Kai, l'autostoppista con l'accetta, la recensione 
La nostra recensione del documentario Kai, l'autostoppista con l'accetta, su Netflix dal 10 gennaio. Diretto da Colette Camden
La recensione di Kai, l’autostoppista con l’accetta, su Netflix dal 10 gennaio
Da quel momento Kai, ripreso in un video poi diventato virale su internet, si trasforma in una celebrità mediatica: Kai, l’autostoppista con l’accetta di Colette Camden ripercorre l’iter mediatico a cui il ragazzo viene sottoposto. Tra interviste alle persone coinvolte nella faccenda, filmati d’archivio e qualche scena ricostruita, il documentario si presenta come né più né meno di un classico format true crime: sì, perché la svolta (im)prevista è che Kai, qualche mese dopo, verrà accusato di omicidio.

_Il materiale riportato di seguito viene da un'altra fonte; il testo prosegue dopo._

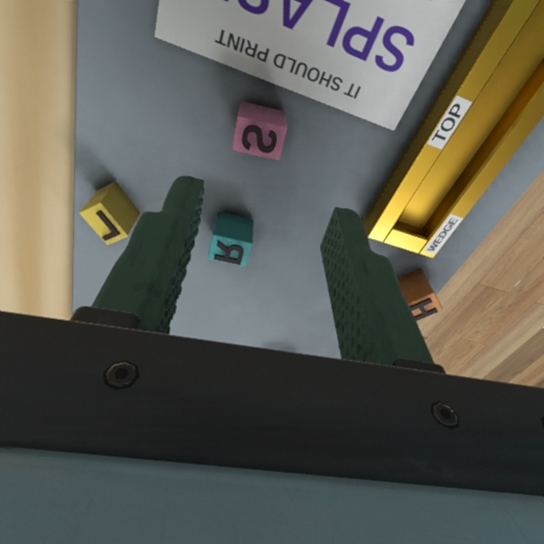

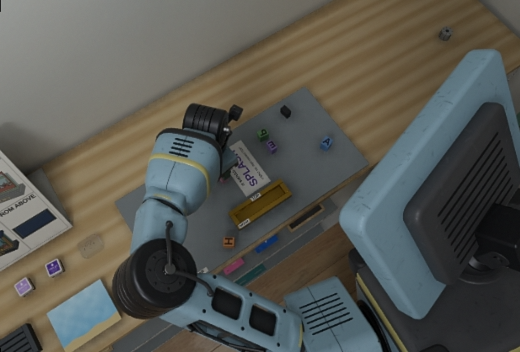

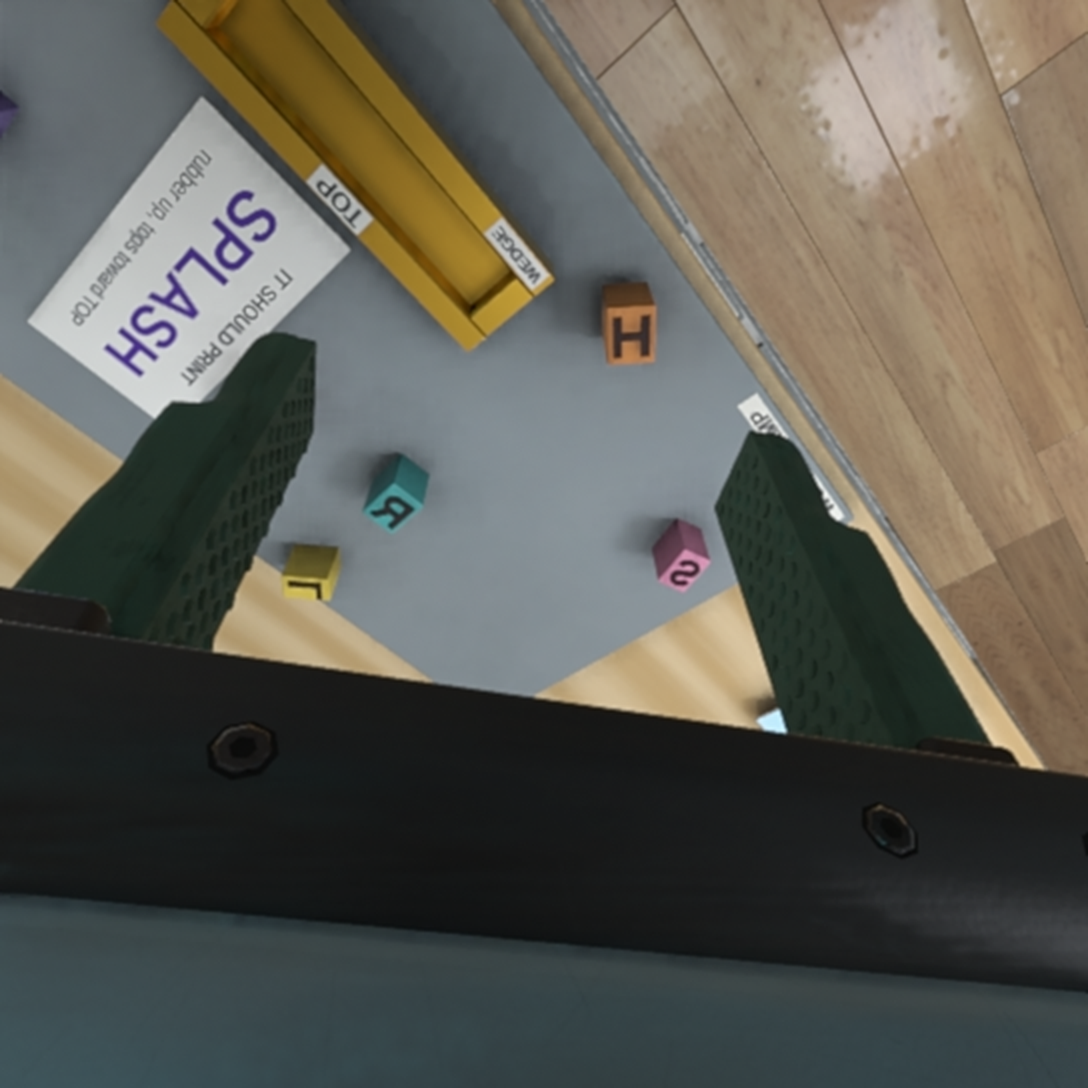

Non si capisce bene quanto l’effetto sia voluto, eppure la cosa che colpisce di più del documentario è la scarsa capacità analitica (per non dire stupidità…) dei giornalisti/produttori televisivi coinvolti in questa storia. Forse la dinamica iniziale non è raccontata bene come dovrebbe: per chi guarda pare subito evidente che una persona che usa un'accetta contro un’altra non sia proprio sana di mente. Nonostante ciò sembra che nessuno ci faccia attenzione quanto dovrebbe, e così per il ragazzo fioccano proposte di lavoro, inviti ad ospitate televisive, persino l’idea di un reality con la produttrice di Keeping Up with the Kardashians. Il fatto stesso che ci rimanga il dubbio sull’intenzione della documentarista rispetto a questo turbinio di eventi, in sé, già la prova di una volontà di dire qualcosa senza però riuscirci.
Peccato, perché proprio l’elemento di assurdità e di ipocrisia del sistema mediatico americano sarebbe potuto essere la vera chiave di lettura di tutta la vicenda. Gli elementi c’erano: una storia tipicamente americana di un “Mr. Nobody” che per un gesto altruista diventa una star (i programmi di news/intrattenimento americani, diversamente da quelli europei, sono specializzati in questo tipo di contenuti), la velocità con cui diventa famoso, il contrasto tra ideale americano del “farcela” e questo personaggio che invece sembra rifiutare ogni tipo di convenzione. Colette Camden invece non fa altro che mettere gli eventi in fila (che sono comunque interessanti, e "salvano" la visione) fino alla degenerazione finale, senza riuscire a trarre da ciò che si è visto un vero punto di vista, e, di conseguenza, senza farci riflettere su ciò che abbiamo visto.